В заключение можно сделать вывод, что для японской духовной традиции характерен культ бесформенного, эстетизация эфемерного, текучего бытия мира и человека. Оппозиция «форма – бесформенное» в дальневосточной культуре соответствует западной оппозиции «форма – материя» (или «форма – содержание»). Первая рассматривает ткань бытия мирового континуума как «лицевую сторону» пустотной «основы», порождающей и определяющей все явные подробности бытия, воспринимаемые чувствами человека. Поскольку пустотная основа пронизывает и человеческое бытие, каждому индивиду «изнутри», непосредственно знаком этот неявный порядок. Принципиальной задачей человека дальневосточная мысль считает специальное культивирование чувствительности к «дуновениям» пустотной основы. Это практикуется в рамках культурной традиции – не только через усвоение текстов трактатов, но и через живое постижение «атмосферы», через непосредственное – от учителя к ученику – следование каноническим формам. Таким образом, дальневосточная традиция считает «формой» и собственно «форму», и «содержание» (вещество, материю).

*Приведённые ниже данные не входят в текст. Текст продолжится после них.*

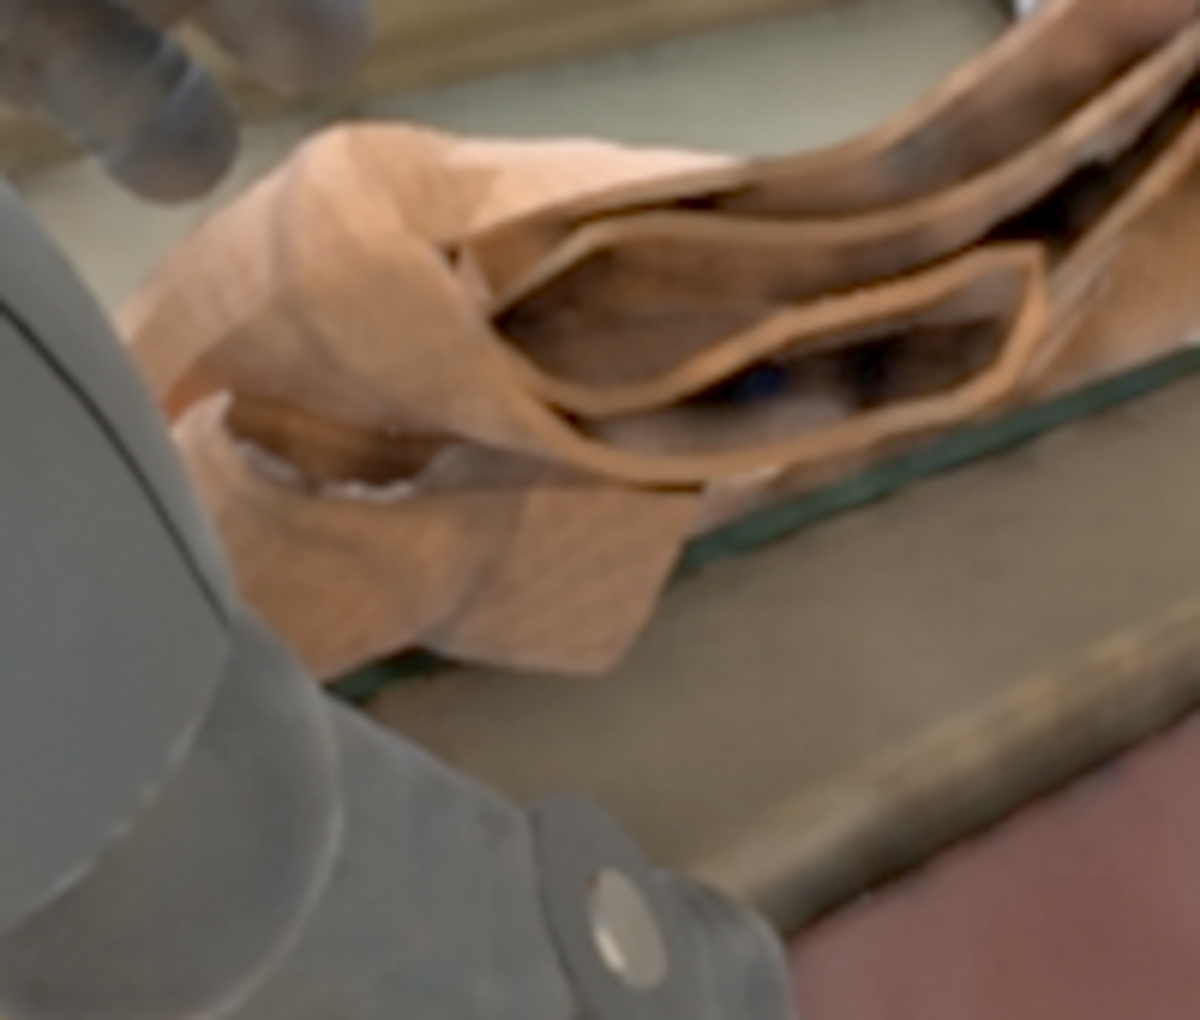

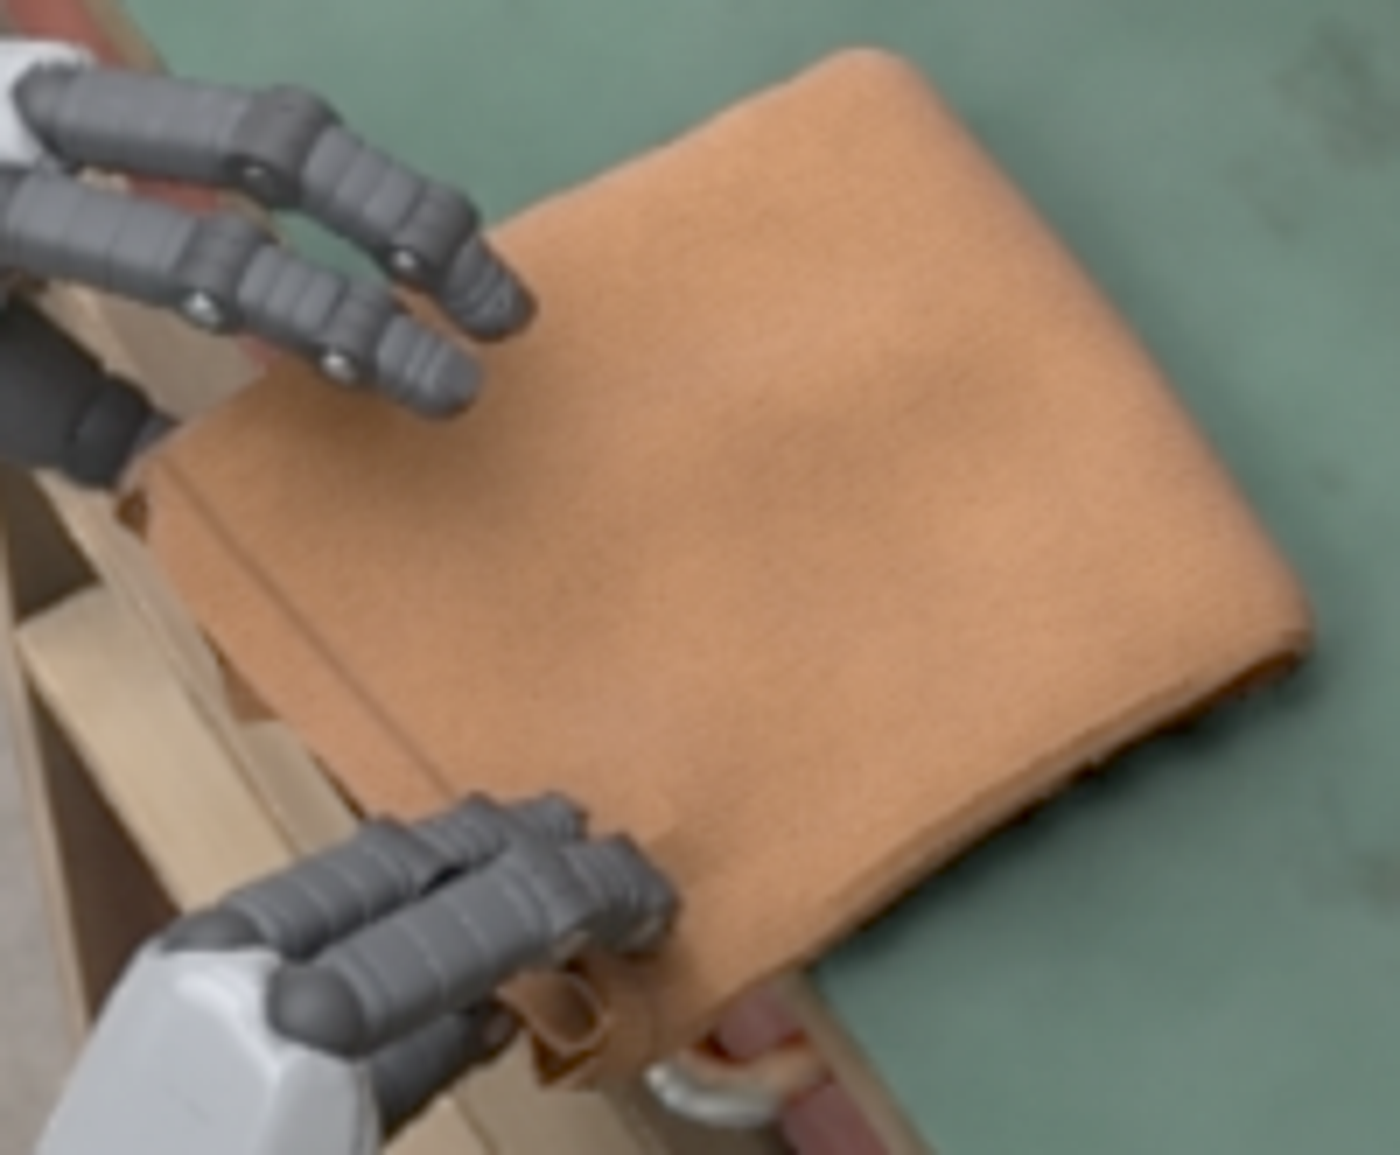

Культивирование, бережное сохранение традиционных форм как в специальных школах японского искусства (по стихосложению, каллиграфии, живописи, музыке, театру, национальным ремёслам), так и в обычных средних школах позволяет с уверенностью принять эту «эстетическую составляющую» как одну из главных опор культурной идентичности современных японцев.